Key ADHD Strategies for Avoiding and Resetting from Mid-Year Burnout
Somehow, it’s the middle of June.
January lasts five years, April showers bring May flowers (and also lasts five years), and somehow six months have elapsed in 2025.
Time’s not real - but your mid-year exhaustion might be.
So, let’s talk about it.
There’s this weird mid-year burnout spiral a lot of us ADHD professionals tumble into around June or July.
The energy from January’s big goals has evaporated, your systems feel like they’re leaking oil and grinding to a halt, and suddenly the thought of opening your inbox feels like standing at the edge of a cliff.
Feel pretty accurate?
First, the affirmation: this phenomenon is extremely common and not at all a reflection of your value, ability, worth, dedication, skill, or intellect.
It is part of being a human in systems that constantly demand more combined with a brain that struggles to find that “off” switch.
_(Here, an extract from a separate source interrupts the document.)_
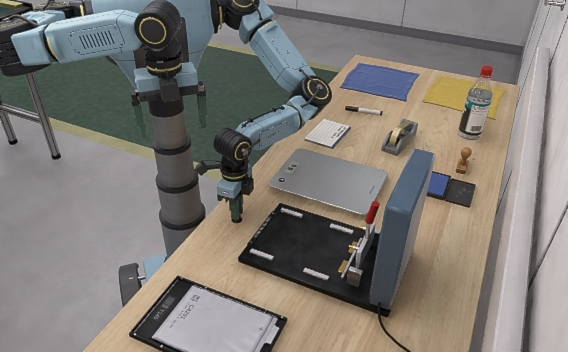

So take this comfort: burnout is common across the board.
But for ADHDers, it can be particularly sneaky because our fast brains, big dreams, and inconsistent fuel tanks set us up for a boom-and-bust cycle that can feel impossible to escape.
The happy news is that there are ways to interrupt that cycle, recalibrate, and actually prevent burnout before it takes you down - and that’s our focus for today.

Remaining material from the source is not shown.